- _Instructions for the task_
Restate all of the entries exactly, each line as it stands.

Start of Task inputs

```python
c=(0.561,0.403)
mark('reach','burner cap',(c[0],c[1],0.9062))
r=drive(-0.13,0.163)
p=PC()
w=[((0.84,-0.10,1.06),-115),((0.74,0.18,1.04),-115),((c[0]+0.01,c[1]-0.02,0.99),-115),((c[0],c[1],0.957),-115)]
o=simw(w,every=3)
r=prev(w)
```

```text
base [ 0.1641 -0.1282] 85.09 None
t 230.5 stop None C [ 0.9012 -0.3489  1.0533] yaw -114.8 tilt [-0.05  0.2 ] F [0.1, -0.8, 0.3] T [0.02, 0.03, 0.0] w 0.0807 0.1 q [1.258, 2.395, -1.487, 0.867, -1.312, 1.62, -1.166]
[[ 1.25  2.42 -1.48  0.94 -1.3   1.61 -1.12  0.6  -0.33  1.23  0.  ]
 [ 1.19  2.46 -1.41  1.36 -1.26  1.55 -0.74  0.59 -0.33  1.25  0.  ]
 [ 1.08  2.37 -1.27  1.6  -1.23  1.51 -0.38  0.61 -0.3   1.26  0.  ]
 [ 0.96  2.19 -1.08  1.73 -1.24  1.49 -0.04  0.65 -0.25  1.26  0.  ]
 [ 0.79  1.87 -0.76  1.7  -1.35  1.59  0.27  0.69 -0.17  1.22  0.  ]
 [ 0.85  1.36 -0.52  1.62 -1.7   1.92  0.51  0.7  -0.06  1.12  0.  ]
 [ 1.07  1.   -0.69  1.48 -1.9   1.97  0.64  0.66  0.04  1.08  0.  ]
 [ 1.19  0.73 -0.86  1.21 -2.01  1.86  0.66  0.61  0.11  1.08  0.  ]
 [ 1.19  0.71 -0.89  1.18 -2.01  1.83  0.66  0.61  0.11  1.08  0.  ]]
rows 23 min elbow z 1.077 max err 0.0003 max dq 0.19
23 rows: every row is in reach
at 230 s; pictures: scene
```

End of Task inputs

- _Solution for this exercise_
```python
c=(0.561,0.403)
mark('reach','burner cap',(c[0],c[1],0.9062))
r=drive(-0.13,0.163)
p=PC()
w=[((0.84,-0.10,1.06),-115),((0.74,0.18,1.04),-115),((c[0]+0.01,c[1]-0.02,0.99),-115),((c[0],c[1],0.957),-115)]
o=simw(w,every=3)
r=prev(w)
```

```text
base [ 0.1641 -0.1282] 85.09 None
t 230.5 stop None C [ 0.9012 -0.3489  1.0533] yaw -114.8 tilt [-0.05  0.2 ] F [0.1, -0.8, 0.3] T [0.02, 0.03, 0.0] w 0.0807 0.1 q [1.258, 2.395, -1.487, 0.867, -1.312, 1.62, -1.166]
[[ 1.25  2.42 -1.48  0.94 -1.3   1.61 -1.12  0.6  -0.33  1.23  0.  ]
 [ 1.19  2.46 -1.41  1.36 -1.26  1.55 -0.74  0.59 -0.33  1.25  0.  ]
 [ 1.08  2.37 -1.27  1.6  -1.23  1.51 -0.38  0.61 -0.3   1.26  0.  ]
 [ 0.96  2.19 -1.08  1.73 -1.24  1.49 -0.04  0.65 -0.25  1.26  0.  ]
 [ 0.79  1.87 -0.76  1.7  -1.35  1.59  0.27  0.69 -0.17  1.22  0.  ]
 [ 0.85  1.36 -0.52  1.62 -1.7   1.92  0.51  0.7  -0.06  1.12  0.  ]
 [ 1.07  1.   -0.69  1.48 -1.9   1.97  0.64  0.66  0.04  1.08  0.  ]
 [ 1.19  0.73 -0.86  1.21 -2.01  1.86  0.66  0.61  0.11  1.08  0.  ]
 [ 1.19  0.71 -0.89  1.18 -2.01  1.83  0.66  0.61  0.11  1.08  0.  ]]
rows 23 min elbow z 1.077 max err 0.0003 max dq 0.19
23 rows: every row is in reach
at 230 s; pictures: scene
```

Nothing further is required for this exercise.